- Alzheimer’s pathology was common in other dementias.
- An Alzheimer’s biomarker profile was seen in unspecified dementia, Parkinson’s dementia, and frontotemporal dementia.
- Biomarkers indicating Alzheimer’s-like pathology were tied to cognitive function.
Alzheimer’s disease pathology was common in people diagnosed with other dementias, a large cross-sectional study in Sweden showed.
While most patients clinically diagnosed with Alzheimer’s had evidence of cerebrospinal fluid (CSF) amyloid and tau pathology, those biomarkers also emerged in people with other dementias, said Tobias Borgh Skillbäck, MD, PhD, of Sahlgrenska University Hospital in Molndal, Sweden, and co-authors.

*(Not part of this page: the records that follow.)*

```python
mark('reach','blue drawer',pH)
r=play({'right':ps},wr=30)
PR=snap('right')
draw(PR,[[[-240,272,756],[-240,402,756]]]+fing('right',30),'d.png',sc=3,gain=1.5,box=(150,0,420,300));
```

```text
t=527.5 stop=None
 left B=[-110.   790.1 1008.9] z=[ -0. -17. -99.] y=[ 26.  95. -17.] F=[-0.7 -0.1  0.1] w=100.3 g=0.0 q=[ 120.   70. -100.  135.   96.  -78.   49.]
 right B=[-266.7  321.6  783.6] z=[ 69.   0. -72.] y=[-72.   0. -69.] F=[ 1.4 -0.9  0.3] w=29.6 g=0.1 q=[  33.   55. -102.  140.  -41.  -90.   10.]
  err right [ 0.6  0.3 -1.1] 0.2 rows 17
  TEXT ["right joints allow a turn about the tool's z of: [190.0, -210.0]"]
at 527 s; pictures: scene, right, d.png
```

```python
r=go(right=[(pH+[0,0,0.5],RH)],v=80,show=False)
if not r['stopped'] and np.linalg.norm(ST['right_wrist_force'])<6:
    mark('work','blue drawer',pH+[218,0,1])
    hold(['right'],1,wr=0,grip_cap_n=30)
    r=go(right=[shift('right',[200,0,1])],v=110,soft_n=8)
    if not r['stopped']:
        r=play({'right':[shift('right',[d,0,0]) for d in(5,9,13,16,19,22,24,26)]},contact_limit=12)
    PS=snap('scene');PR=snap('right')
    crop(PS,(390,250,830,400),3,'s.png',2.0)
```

In nearly 14,000 adults, a clear, Alzheimer’s-like profile based on three CSF biomarkers — amyloid-beta 1-42, total tau (t-tau), and phosphorylated tau 181 (p-tau181) measurements — was seen in 68% of people with early-onset Alzheimer’s disease, 65% of late-onset Alzheimer’s, and 52% of people with mixed Alzheimer’s and vascular dementia.
Among people without an Alzheimer’s diagnosis, the Alzheimer’s profile emerged in 25% of people with unspecified dementia, 9% of people with Parkinson’s disease dementia, and 8% of people with frontotemporal dementia, Skillbäck and colleagues wrote in JAMA Neurology.
In several dementias, scores on the Mini-Mental State Examination (MMSE) were associated with CSF biomarkers.
MMSE scores were linked with amyloid-beta 1-42 in late-onset Alzheimer’s, vascular dementia, frontotemporal dementia, and unspecified dementia. MMSE scores also were tied to t-tau in late-onset Alzheimer’s, early-onset Alzheimer’s, and unspecified dementia; and linked with p-tau181 in early-onset Alzheimer’s disease.
The findings confirm that “concomitant amyloid-beta and tau pathology is common in other dementias,” Skillbäck said. “This is important looking forward, as new disease-modifying treatments of Alzheimer’s might also benefit patients presenting with other clinical dementias,” he told MedPage Today.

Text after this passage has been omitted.